BACKGROUND: Pulse pressure represents a well-established independent predictor for cardiovascular morbidity and mortality. Forearm endothelial dysfunction, defined as impaired vasodilating response to acetylcholine (ACh), may be associated with several cardiovascular risk factors. Recently, the prognostic value of coronary and forearm endothelial dysfunction has been demonstrated.
METHODS: All patients underwent measurement of blood pressure (BP) both clinically and in an ambulatory setting. Endothelium-dependent and -independent vasodilation was investigated by strain-gauge plethysmography in 262 hypertensive patients (age 30 to 55 years) during intra-arterial infusion of increasing doses of ACh and sodium nitroprusside.
RESULTS: We observed that systolic BP rather than diastolic BP significantly induces the PP increase. Linear regression analysis revealed a significant inverse correlation between ACh-stimulated forearm blood flow (FBF) and age, body mass index, clinic and monitored systolic BP, and clinic and monitored PP. However, stepwise multivariate analysis showed that monitored PP was the strongest independent predictor of ACh-stimulated FBF, accounting for 33.6% of the variation.
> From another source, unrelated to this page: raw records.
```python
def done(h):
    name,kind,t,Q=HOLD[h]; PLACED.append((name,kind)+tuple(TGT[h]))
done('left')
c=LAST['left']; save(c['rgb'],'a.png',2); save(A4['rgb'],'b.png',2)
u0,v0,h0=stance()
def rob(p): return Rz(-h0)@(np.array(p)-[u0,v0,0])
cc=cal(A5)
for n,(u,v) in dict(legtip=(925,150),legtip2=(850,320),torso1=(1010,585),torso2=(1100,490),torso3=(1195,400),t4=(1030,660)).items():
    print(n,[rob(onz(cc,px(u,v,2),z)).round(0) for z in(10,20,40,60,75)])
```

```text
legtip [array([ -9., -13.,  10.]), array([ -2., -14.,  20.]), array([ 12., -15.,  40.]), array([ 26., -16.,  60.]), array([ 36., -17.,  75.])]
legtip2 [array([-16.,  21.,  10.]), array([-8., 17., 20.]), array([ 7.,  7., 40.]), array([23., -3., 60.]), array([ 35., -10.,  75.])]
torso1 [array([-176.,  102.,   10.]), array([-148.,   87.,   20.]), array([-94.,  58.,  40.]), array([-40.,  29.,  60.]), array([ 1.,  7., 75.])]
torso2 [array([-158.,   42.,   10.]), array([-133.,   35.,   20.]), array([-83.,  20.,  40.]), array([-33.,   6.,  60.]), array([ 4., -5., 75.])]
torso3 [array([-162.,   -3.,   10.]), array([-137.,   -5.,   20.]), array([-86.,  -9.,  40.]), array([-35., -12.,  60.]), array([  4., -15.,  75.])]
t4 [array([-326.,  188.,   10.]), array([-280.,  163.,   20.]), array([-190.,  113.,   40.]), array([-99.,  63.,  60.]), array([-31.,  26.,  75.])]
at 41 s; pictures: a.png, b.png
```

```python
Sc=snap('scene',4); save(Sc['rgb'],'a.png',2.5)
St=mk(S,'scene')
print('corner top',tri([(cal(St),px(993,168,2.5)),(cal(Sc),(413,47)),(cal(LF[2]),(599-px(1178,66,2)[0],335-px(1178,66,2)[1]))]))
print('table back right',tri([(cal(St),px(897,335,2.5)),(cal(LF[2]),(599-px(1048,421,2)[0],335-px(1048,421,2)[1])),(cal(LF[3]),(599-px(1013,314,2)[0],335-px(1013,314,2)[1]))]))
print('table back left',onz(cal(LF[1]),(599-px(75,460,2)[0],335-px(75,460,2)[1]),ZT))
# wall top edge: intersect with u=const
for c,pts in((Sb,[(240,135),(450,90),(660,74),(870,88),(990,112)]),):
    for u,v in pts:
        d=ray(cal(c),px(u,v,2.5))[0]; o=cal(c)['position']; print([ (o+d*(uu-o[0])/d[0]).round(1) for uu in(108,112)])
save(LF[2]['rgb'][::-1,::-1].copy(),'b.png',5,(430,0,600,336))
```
After adjustment for other covariates, ACh-stimulated FBF decreases by 8.7% for each mm Hg increment in monitored PP.
CONCLUSIONS: Our data indicate that monitored PP is inversely correlated with ACh-stimulated vasodilation. It is possible to hypothesize that elevation in PP reduces FBF by increasing oxidative stress and reducing production of nitric oxide caused by reduced shear stress. In addition, the present findings demonstrate the accuracy of ambulatory BP as a prognostic predictor of hypertension-associated endothelial dysfunction.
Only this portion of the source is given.